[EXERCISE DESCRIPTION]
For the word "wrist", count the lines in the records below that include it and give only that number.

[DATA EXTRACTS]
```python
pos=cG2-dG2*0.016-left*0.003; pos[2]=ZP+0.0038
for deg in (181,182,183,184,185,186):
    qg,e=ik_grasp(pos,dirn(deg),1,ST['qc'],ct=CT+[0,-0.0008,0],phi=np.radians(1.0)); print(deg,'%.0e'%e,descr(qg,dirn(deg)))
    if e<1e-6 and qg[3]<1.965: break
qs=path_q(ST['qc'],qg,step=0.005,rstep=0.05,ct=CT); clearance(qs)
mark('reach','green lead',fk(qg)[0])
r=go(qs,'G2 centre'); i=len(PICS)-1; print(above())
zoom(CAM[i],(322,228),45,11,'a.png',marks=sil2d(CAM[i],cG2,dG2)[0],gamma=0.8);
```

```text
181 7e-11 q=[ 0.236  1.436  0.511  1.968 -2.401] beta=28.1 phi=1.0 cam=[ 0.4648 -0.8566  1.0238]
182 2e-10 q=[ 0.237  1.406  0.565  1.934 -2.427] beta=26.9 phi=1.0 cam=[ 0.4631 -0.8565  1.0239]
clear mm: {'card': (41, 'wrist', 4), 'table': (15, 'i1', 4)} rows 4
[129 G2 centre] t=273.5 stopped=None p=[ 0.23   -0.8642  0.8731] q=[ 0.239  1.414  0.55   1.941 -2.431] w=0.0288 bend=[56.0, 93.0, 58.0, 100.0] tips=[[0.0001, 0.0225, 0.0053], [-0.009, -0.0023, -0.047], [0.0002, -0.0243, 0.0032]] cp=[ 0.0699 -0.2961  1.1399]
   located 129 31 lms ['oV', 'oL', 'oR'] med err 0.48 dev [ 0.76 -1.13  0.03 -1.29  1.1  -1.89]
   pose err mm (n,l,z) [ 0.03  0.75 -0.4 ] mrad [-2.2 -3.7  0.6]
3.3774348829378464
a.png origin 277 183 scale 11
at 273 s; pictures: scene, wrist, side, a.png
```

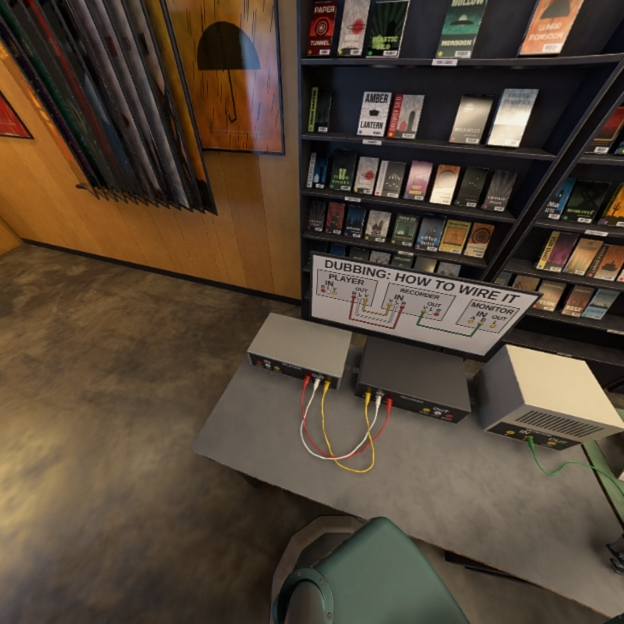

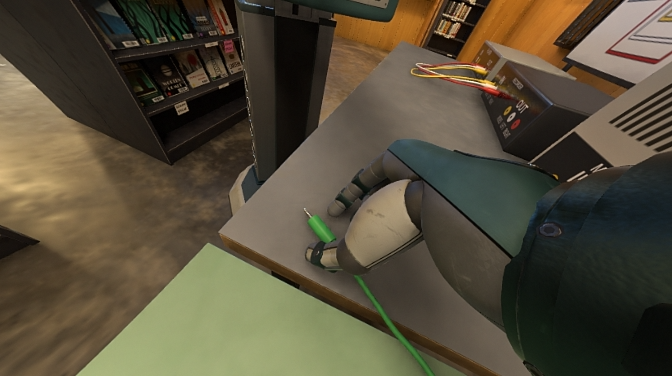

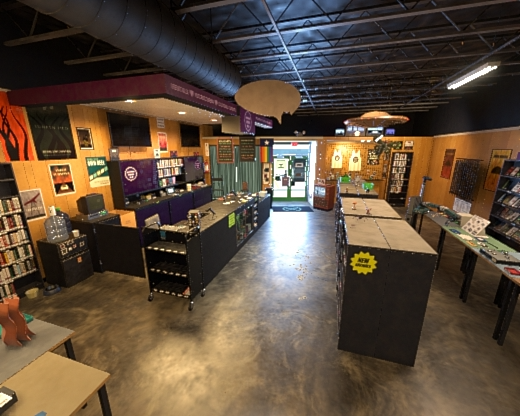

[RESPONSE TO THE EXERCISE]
2